Jirel are one of the 59 indigenous peoples in Nepal. They are the original inhabitants of Jiri and its adjoining villages in Dolkha district, the central region of Nepal. They have their own distinct language, culture, customs, rituals and lifestyles. They follow Buddhist religion, their priest is called Lama. They also worship Jhakri (shamans). Jhakri and Lamas are called pembo and phombo respectively. Their main occupation is agriculture in recent days they have also been involved in business. They either bury or cremate their dead on the recommendations of the Buddhist Lama. They are primarily settled down in Dolakha and Sindhupalchowk districts, alongside of Likhu, Khimti and Jirishiki rivers and in the valleys. They call themselves Jiripa, settled down densely in 12 or 13 villages, including Jhyaku, Paldung, Jiri, Sikri, Jugu of Tamakoshi and Khimtikhola region in particular.

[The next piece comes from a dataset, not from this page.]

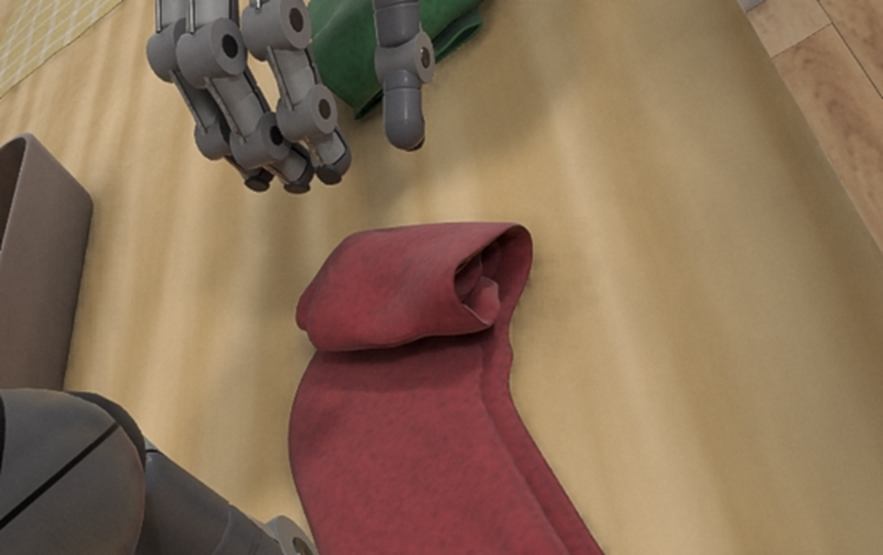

The newborn baby is christened on the third or seventh day of its birth by Lama or Jhakris (a kind of shamans). The cereal-feeding ceremony is held for son and daughter in the seventh or third month respectively. Their marriage is officiated by shamans and Lama. The boys and girls get married in accordance with their own choice. The marriage becomes complete when the boy and the girl drink local beer from the same vessel, called tongba. Becuause of such a unique rituals and customs they are distinct indigenous communities in Nepal. The population of Jirel, according to 2011 Census, is 5,747. Jirels are found in small numbers in 63 districts of Nepal.

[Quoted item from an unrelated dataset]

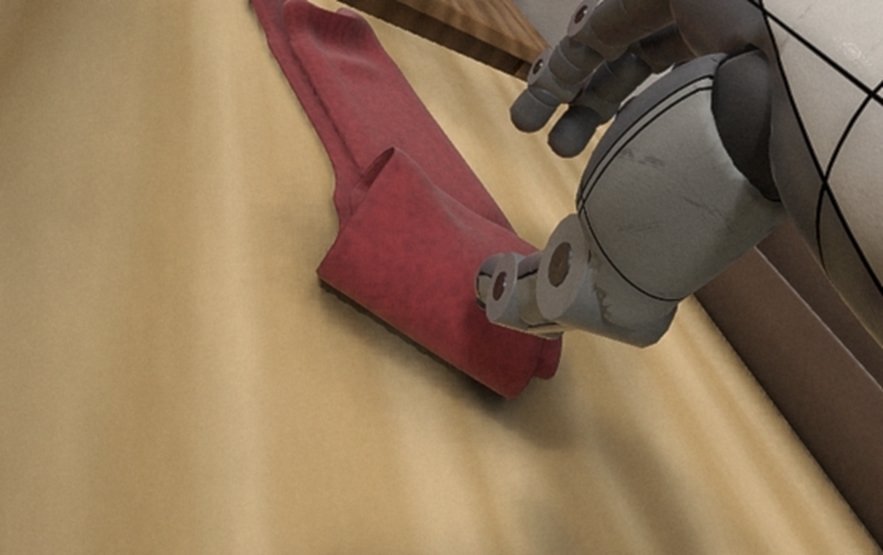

Jirels have their own mother tongue which is called ‘Jirel Bhasa’ belongs to Tibeto-Burman language family. This language is spoken by 95 percent of Jirel residing in Jiri, their original inhabitant. They have no scrip at all. Their language to a great extent resembles Sunuwar and Sherpa languages. According to latest national census 2011, as many as 4,829 jirel speak their mother tongue.